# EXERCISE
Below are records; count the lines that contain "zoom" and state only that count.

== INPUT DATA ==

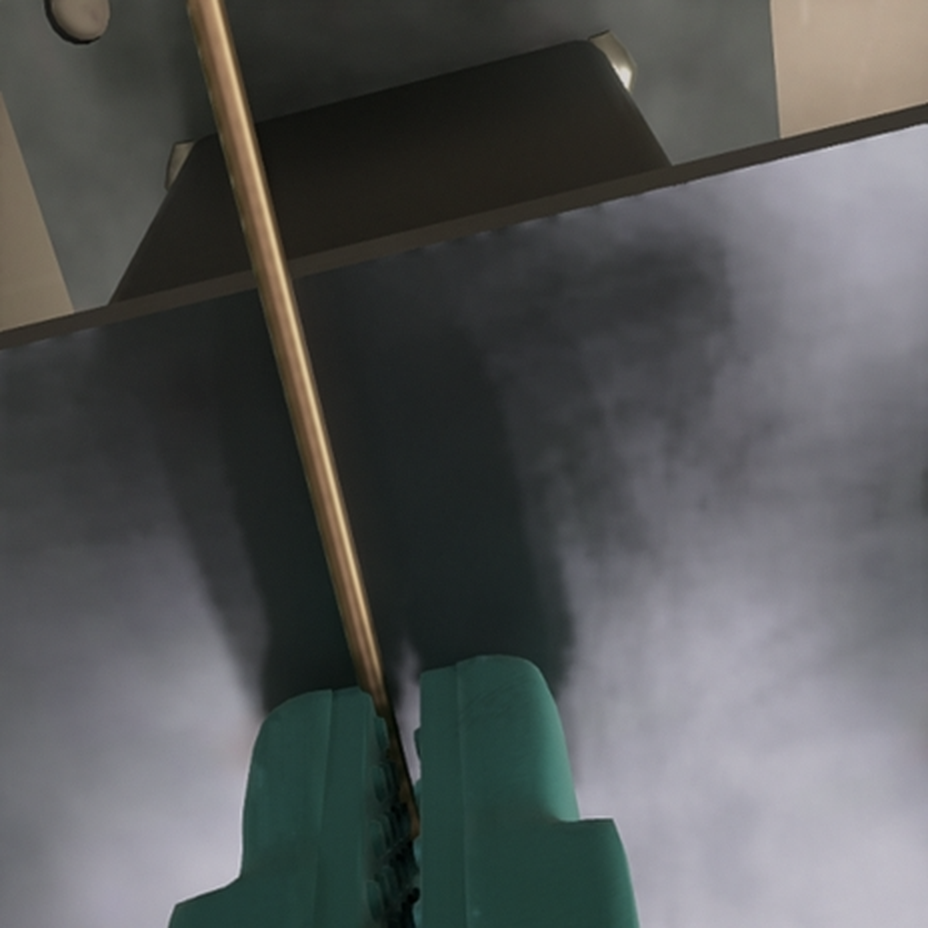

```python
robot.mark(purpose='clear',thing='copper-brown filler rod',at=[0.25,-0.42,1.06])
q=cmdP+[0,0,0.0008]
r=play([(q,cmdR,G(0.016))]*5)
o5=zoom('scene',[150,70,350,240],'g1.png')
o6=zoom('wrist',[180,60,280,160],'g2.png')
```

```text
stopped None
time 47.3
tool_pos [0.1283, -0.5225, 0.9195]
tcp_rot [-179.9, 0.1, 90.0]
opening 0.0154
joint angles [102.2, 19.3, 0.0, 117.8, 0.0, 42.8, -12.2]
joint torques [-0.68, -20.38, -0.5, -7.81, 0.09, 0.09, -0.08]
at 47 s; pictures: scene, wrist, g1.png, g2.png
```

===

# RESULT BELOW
2